La question reste pourtant entière. Comment entendre l’enfant, interrogent les jeunes collègues ? C’est une question bien difficile. Comment approcher ce que Freud a nommé l’attentionflottante, concept qui a été décliné de mille et une façons. S’agirait-il d’être presque dissipé pour n’écouter que la mélodie des signifiants et non la construction du discours conscient ? Pour ma part j’ai très souvent associé l’attention flottante à la passivité, au sens pulsionnel du terme. Il s’agirait de louer son psychisme pour le dire comme Freud et ce n’est quand même pas une mince affaire. Louer, se prêter à, être suffisamment passivé pour percevoir ce qui sonne aux oreilles en provenance de la terre inconnue. Ces questions mériteraient d’être déployées puisqu’il ne s’agit pas que de passivité mais d’une oscillation permanente des deux protagonistes entre les registres d’activité et de passivité. L’un acceptant de concéder à l’association libre, l’autre tentant de maintenir une attention flottante. L’un assis, l’autre semi-couché, ou parfois ne pouvant qu’être assis lui aussi.
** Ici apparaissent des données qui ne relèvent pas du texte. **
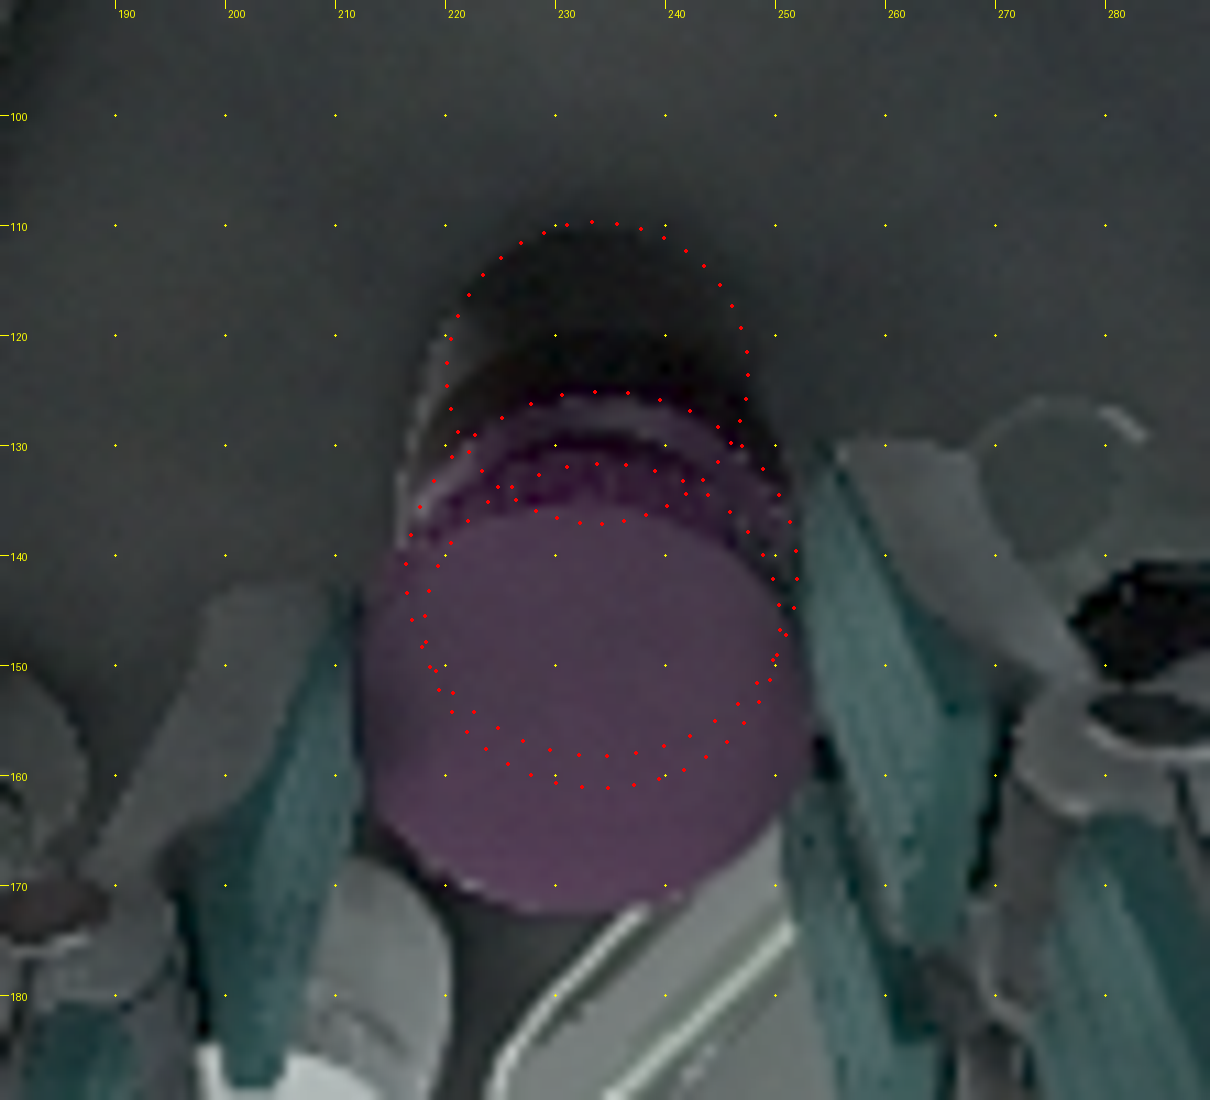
C’est pourtant la construction du rêve, au sens de la construction dans l’analyse que nous propose Freud, qui me semble le plus adéquat pour parler de ces étonnants parcours, de ces rencontres qui durent parfois bien plus longtemps qu’ imaginé au départ. Les rêves et leur intelligence pour le dire comme mon amie Anne Dufourmantelle, elle aussi disparue trop tôt, la voie royale vers l’inconscient. Une séance à entendre comme un rêve donc, construit par condensations et déplacements, métaphores et métonymies.
A moins qu’il faille la penser aussi comme une rêverie maternelle au sens Winnicottien du terme. Puisque comme il le développe dans De la relation d’objet à l’utilisation de l’objet, l’analyste parfois ne représente pas la mère, il l’incarne. Il est alors question de résister à la destruction pour qu’advienne un objet. Winnicott proposant l’idée d’une cure comme un voyage de l’état originaire de dépendance absolue jusqu’à une indépendance relative. Voyage de la condition d’objet subjectivement créé à l’objet objectivement perçu.
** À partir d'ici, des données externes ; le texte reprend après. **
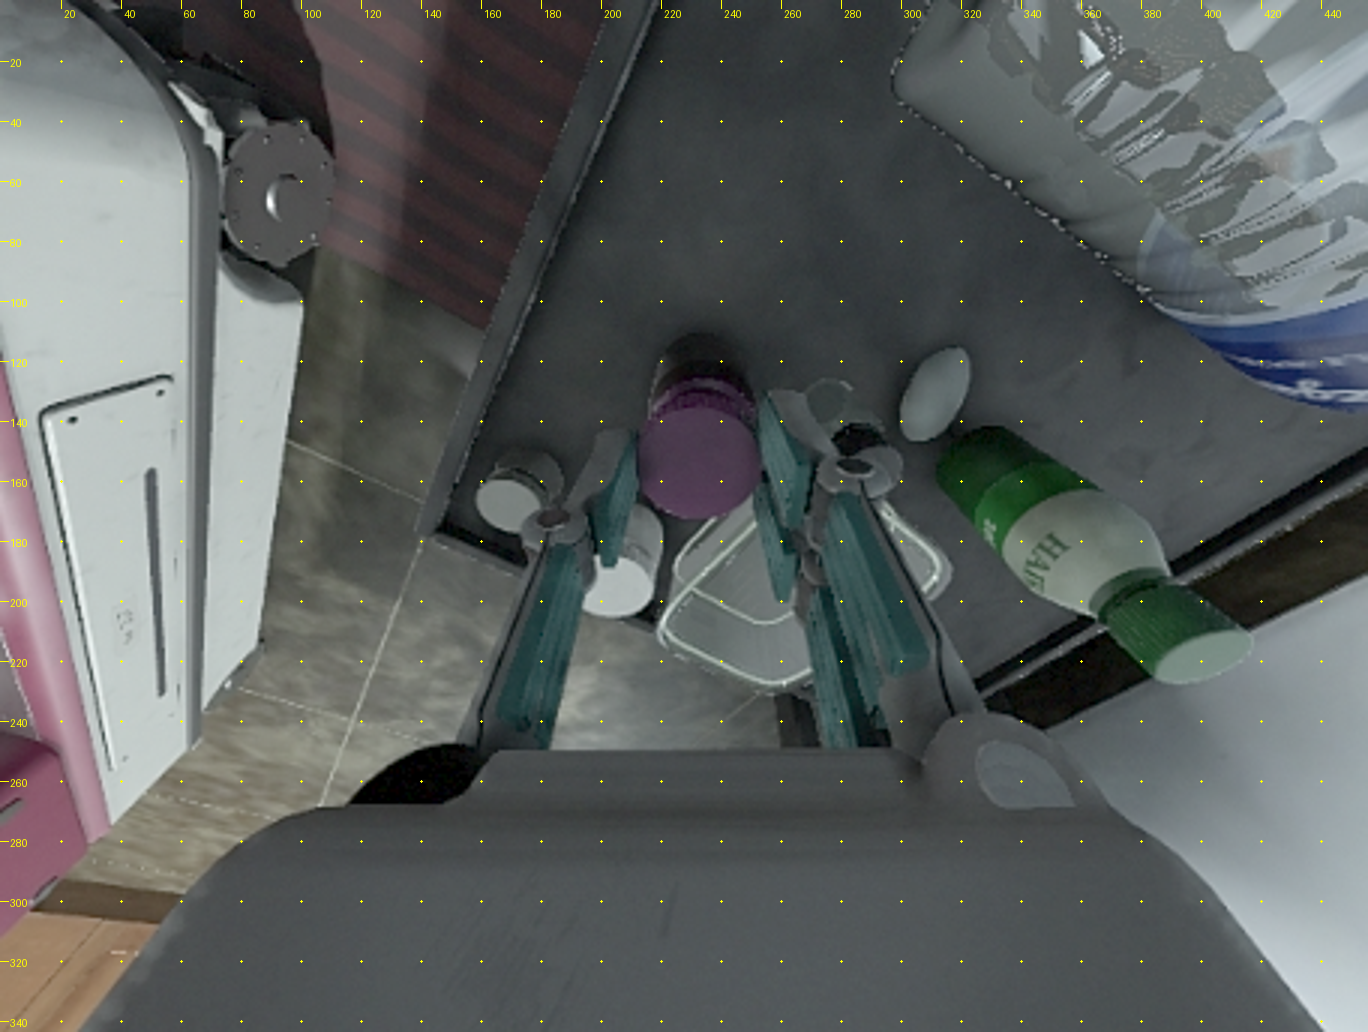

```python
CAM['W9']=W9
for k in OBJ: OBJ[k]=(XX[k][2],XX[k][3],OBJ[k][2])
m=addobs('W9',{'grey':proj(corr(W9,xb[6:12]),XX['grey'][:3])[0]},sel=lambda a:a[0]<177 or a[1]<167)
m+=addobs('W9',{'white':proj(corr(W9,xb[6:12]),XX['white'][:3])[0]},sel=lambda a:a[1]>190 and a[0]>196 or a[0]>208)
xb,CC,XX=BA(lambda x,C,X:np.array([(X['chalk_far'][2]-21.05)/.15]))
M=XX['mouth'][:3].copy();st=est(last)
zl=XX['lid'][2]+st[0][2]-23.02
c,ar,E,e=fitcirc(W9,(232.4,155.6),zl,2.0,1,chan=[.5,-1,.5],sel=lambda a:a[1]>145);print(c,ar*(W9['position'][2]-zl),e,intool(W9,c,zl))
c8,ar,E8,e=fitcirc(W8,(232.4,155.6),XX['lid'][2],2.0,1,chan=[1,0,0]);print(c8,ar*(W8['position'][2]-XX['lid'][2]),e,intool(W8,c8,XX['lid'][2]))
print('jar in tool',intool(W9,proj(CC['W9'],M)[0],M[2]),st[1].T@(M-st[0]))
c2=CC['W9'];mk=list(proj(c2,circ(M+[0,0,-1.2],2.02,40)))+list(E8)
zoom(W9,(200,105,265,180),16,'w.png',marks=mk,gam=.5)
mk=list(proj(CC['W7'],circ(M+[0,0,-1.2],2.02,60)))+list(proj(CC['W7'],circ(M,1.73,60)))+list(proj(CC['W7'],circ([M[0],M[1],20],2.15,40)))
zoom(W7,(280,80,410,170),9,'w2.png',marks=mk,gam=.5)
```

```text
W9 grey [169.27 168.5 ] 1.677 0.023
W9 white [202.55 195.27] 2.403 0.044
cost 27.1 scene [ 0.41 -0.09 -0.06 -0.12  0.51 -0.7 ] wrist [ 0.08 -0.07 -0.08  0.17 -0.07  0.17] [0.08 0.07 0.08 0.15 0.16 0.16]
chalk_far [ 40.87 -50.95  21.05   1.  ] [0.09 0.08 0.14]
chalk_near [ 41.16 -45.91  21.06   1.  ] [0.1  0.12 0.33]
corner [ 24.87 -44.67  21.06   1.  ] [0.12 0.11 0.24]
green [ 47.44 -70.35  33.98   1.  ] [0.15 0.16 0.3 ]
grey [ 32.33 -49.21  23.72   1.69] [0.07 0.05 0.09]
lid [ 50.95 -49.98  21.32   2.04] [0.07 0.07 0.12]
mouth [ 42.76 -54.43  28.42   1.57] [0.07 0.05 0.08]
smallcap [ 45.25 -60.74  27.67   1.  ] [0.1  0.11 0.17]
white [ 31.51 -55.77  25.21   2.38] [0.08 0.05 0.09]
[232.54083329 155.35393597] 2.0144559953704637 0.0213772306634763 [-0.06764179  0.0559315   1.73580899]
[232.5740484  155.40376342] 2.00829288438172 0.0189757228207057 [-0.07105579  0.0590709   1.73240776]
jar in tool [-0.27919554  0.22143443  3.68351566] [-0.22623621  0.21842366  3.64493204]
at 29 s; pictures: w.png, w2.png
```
Le voyage, en train, étant par ailleurs la métaphore de Freud dans son texte L’inquiétante étrangeté pour évoquer la découverte du territoire de la terre inconnue de l’inconscient.
Il est vrai que pour moi, qui ai beaucoup voyagé à travers les différents continents, le voyage dans la Terra incognita de l’inconscient reste toujours merveilleux, quelques soient les vents contraires, les tempêtes, les déserts arides, les sommets glacés et les gouffres effrayants.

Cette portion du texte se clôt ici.